Moving on

Hello, update here: I have regretfully abandoned posting in the past few weeks, so here are a few additional signs of life.

First of all, my thesis has begun taking on its final form. The first 20,000 words are looking very good – I’ll have to wait for what my supervisors will say when I send the excerpt to them after Easter, but it feels great to see where things are going.

That said, the number of condolences and kind words I have received after Terry Pratchett’s passing are amazing. When I heard the news, it felt like a remote but nonetheless much beloved friend had gone out of my life. Then the messages started coming in. In the beginning I thought it rather surreal – Pratchett and Discworld have been my ongoing project for more than three years now, but I had had no personal contact with him except through his books. As more messages of condolences arrived, however, I felt touched. More than that, I felt not alone. A student and good friend of mine even called to see whether I was all right. Parts of me were.

I regret never meeting Pratchett. I feel sad about knowing that Discworld – if there will be future novels – is never going to be the same again. And I could still cry thinking about Neil Gaiman and what he must be feeling now.

But then again, I have written so much these past few weeks. It is looking really, really good. Many things will still need to be changed. But I know where it is going.

And I also know whose name will feature even more prominently in my acknowledgments.

A warning

If you ever give a paper at a conference and two days later start receiving very friendly emails from journals such as David Publishing or Lambert Academic Publishing, do NOT under any circumstances feel flattered.

Should they express interest in your paper and state that they would be happy to publish it in their journal, do NOT feel tempted to send it to them. They charge you at least 60 dollars for your paper – yes, you give them money for your intellectual property – and then publish it without proofreading, without proper footnotes and bibliography, wedged in between advertisements and bad grammar.
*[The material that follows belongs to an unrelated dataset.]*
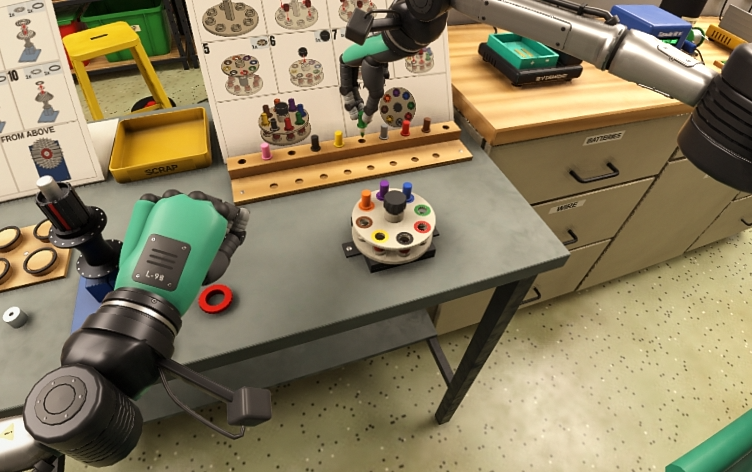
I was lucky. I received the first email on Monday morning following the conference weekend. After the first paragraph, I felt honoured but also slightly suspicious. In the second paragraph, they mentioned they found my paper abstract “in the electronic archives” of my university (which doesn’t make sense as my university does not even know about this paper). In the third paragraph, they asked whether I would like “to publish it in the form of a book” – quite a feat for a 20-page paper.
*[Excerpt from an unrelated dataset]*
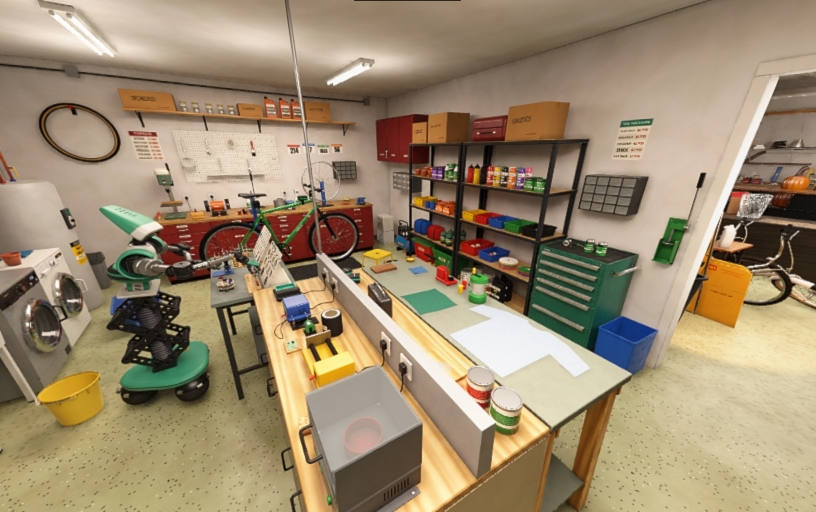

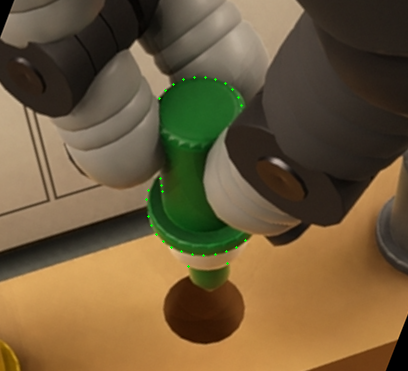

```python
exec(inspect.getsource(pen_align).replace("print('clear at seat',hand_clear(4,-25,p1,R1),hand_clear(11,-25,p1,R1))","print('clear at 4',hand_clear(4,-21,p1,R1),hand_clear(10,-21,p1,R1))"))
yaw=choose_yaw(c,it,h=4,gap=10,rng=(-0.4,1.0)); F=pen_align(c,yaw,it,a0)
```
The second email arrived Tuesday afternoon. It looked much more elaborate and was happy not only to publish my conference paper but all my “other original and unpublished papers” were welcome. Yes. Right.

These kraken-like publishing companies are the predatory lenders of Academia. They are interested mainly in money. Your money. If you happen to send them something good, it might get published in semi-decent form provided you stuff their editors’ board with enough cash so they will actually read your paper before putting it online or print it on-demand (for more money, of course). Doing so repeatedly can damage your academic career severely.

They are still here. They have been around for years:

Watch out for companies such as these. Always double check. Always google them. If you can’t find a real person behind the email or the grammar seems slightly off, check again. Your career is worth more than this.